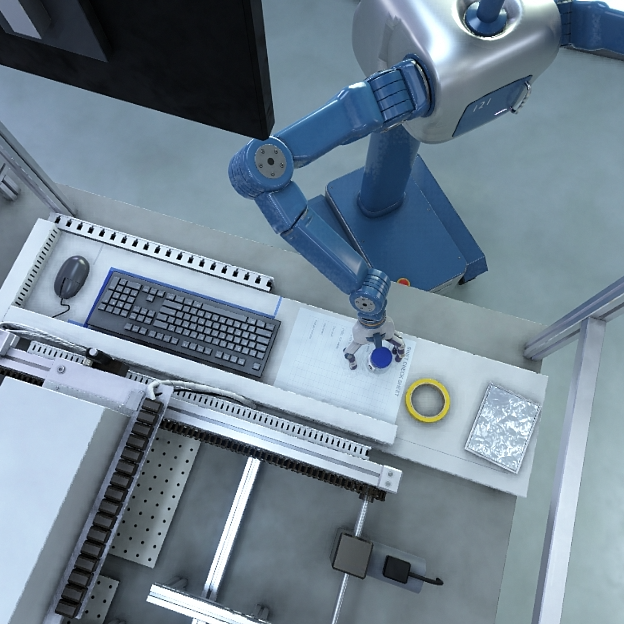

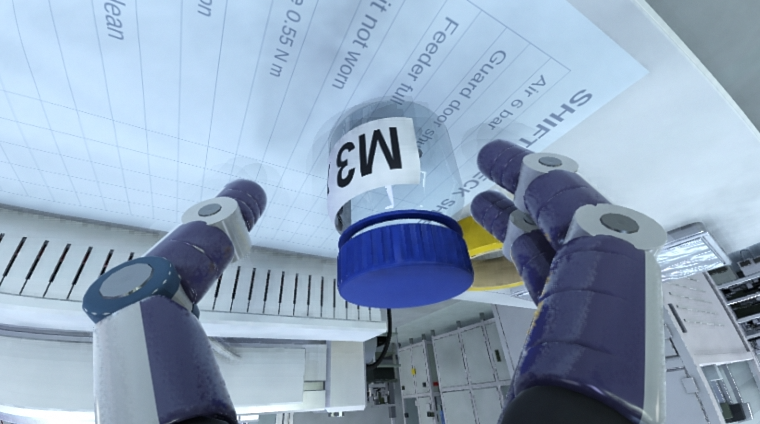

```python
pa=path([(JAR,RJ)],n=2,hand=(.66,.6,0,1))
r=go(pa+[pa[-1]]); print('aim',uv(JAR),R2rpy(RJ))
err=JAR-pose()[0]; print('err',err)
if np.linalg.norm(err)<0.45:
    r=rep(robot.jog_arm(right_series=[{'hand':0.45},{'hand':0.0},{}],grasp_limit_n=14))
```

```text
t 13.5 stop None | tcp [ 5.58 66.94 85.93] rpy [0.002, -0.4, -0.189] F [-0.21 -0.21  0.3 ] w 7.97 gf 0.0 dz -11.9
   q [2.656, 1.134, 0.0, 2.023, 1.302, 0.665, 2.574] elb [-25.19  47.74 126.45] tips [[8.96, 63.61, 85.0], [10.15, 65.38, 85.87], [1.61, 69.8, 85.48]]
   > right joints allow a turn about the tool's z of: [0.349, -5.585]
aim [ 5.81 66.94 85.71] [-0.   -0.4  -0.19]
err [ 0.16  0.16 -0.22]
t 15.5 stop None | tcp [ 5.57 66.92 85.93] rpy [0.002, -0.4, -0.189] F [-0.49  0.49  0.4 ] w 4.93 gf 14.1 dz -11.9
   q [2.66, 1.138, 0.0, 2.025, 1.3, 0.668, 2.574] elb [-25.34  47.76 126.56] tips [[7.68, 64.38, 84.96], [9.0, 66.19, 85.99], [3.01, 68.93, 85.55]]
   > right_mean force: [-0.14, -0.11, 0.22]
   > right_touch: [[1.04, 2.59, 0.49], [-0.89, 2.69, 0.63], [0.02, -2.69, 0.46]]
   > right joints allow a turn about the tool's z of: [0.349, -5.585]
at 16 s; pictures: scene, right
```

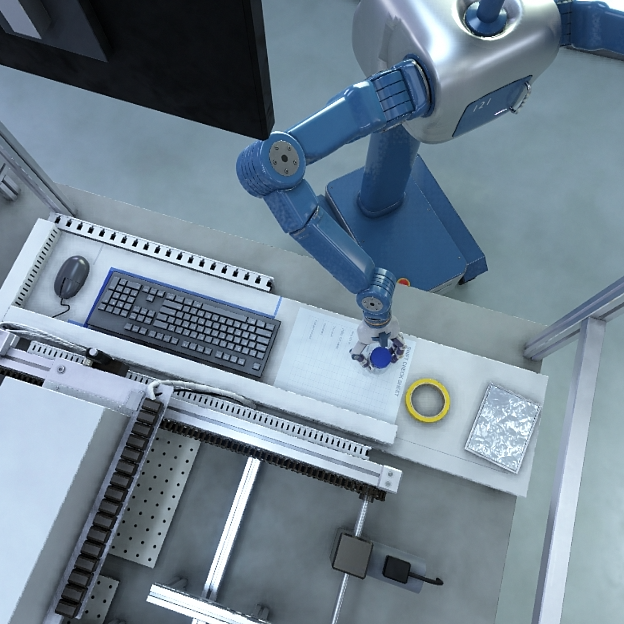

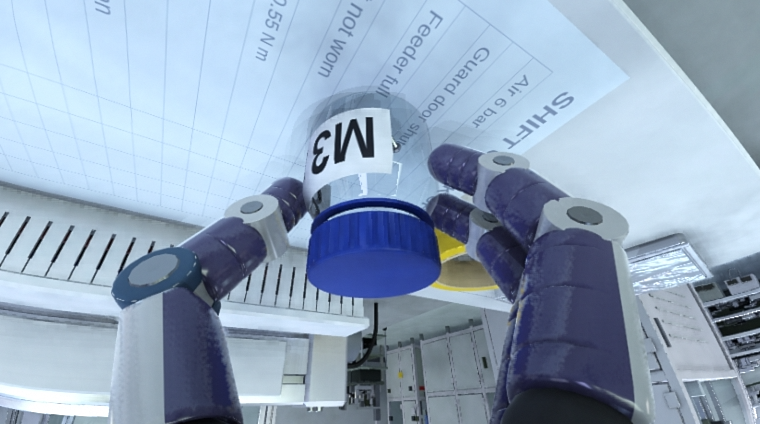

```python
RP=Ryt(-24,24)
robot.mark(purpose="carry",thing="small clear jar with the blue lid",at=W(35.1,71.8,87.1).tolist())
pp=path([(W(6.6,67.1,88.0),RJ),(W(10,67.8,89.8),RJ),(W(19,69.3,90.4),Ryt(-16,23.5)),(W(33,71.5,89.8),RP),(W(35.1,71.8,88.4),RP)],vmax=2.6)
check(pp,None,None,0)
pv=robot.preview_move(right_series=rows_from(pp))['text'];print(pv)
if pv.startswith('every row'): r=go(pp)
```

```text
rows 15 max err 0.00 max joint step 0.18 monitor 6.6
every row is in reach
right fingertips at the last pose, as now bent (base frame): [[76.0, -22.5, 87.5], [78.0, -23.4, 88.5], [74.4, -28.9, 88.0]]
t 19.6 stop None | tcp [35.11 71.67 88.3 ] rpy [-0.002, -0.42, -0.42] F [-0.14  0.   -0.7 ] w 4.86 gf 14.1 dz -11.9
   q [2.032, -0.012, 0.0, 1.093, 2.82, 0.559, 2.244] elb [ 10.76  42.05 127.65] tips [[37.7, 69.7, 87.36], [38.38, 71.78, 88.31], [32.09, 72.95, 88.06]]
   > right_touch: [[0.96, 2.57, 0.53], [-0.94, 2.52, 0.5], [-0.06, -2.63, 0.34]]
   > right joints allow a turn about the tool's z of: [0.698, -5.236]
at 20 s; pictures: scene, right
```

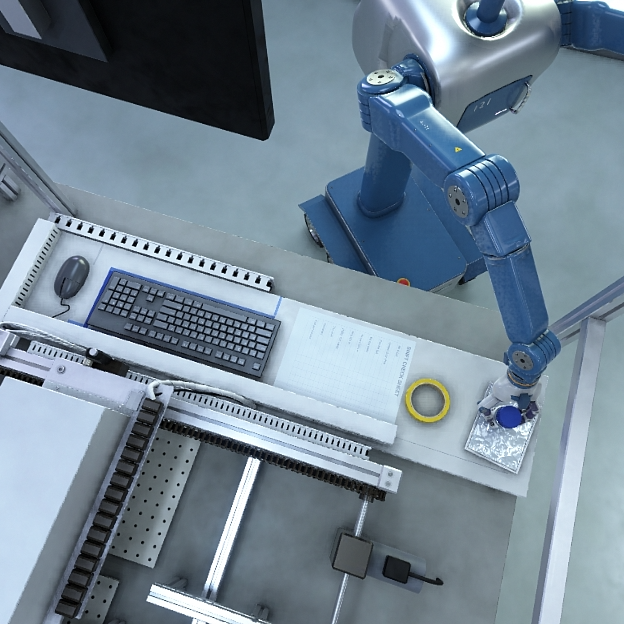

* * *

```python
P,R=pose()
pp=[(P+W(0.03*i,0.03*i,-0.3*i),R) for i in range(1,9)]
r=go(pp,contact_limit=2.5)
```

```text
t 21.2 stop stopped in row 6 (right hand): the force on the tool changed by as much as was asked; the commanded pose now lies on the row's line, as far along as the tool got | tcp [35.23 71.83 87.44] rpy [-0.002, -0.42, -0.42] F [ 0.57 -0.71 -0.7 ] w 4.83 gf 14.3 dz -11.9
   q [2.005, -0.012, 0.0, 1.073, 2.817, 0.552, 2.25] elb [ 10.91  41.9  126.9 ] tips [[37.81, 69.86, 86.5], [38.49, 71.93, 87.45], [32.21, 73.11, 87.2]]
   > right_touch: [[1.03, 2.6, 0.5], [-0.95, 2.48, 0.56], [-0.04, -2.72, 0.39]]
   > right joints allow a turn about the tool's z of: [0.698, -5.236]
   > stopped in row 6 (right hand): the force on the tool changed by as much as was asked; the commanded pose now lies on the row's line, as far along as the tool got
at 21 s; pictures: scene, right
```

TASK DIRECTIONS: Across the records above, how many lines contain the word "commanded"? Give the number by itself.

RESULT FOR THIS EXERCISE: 2